An Aggregate B-tree is an extension of the B+ Tree. The B+ Tree itself is powerful data structure that allows fast storage and lookup of key-value pairs, walking keys in order, or finding the nearest key, and forms the basis of most database indexes. Unlike many B-tree implementions, this implementaion supports an idea called 'shadowing', which means that it's a trival operation to 'clone' the tree. This allows one thread to modify a tree while another continues to see a stable version, or to keep many old versions with little overhead. The code in this libary is thread safe, and crash safe. Even if a process crashes in the middle of an operation, after it restarts, the tree will be in a stable state.
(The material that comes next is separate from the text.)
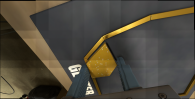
In addition, the abtree libaray allows multiple trees to be used in a transactional way, providing ACID guarantees (see section on transactions)
Aggregation adds another level of features. Specifically, it's also possible to quickly compute 'aggregates', such as totals, maximums, minimums and averages over any range of keys. It's also possible quickly move through the tree based on these aggregations. Aggregations also allow more non-obvious abilities, such as putting ranges into a tree, and quickly finding all the overlapping ranges, quickly jumping of a specific number of records, seeing only 'high-priority' records, or even storing 3 dimensional points and quickly finding all of the points within an arbitrary box! The feature of aggregation can also be used to implement map-reduce like functionality, and in fact, an aggregate b-tree is the basis of some of the features of couchdb. While the current version of the library provides the direct raw interface needed to implement many of these specialized indexes, futures versions will attempt to provide wrappers to simplify common cases (such as spatial indexes).
Currently there are two independent API's to the libaray, a C++ API, and a python API. Both are meant to be run from a single process (although multiple threads are supported), and both are allow for either disk based storages, or in memory storage. Future versions supporting a distributed, fault tolerant version are in the works, but too early to meaningfully release. When using disk based storage, the libary writes to a 'store', which is a set of files in any directory chosen by the user. Multiple tree which are part of a transaction must be in the same store (see transactions and storage for details).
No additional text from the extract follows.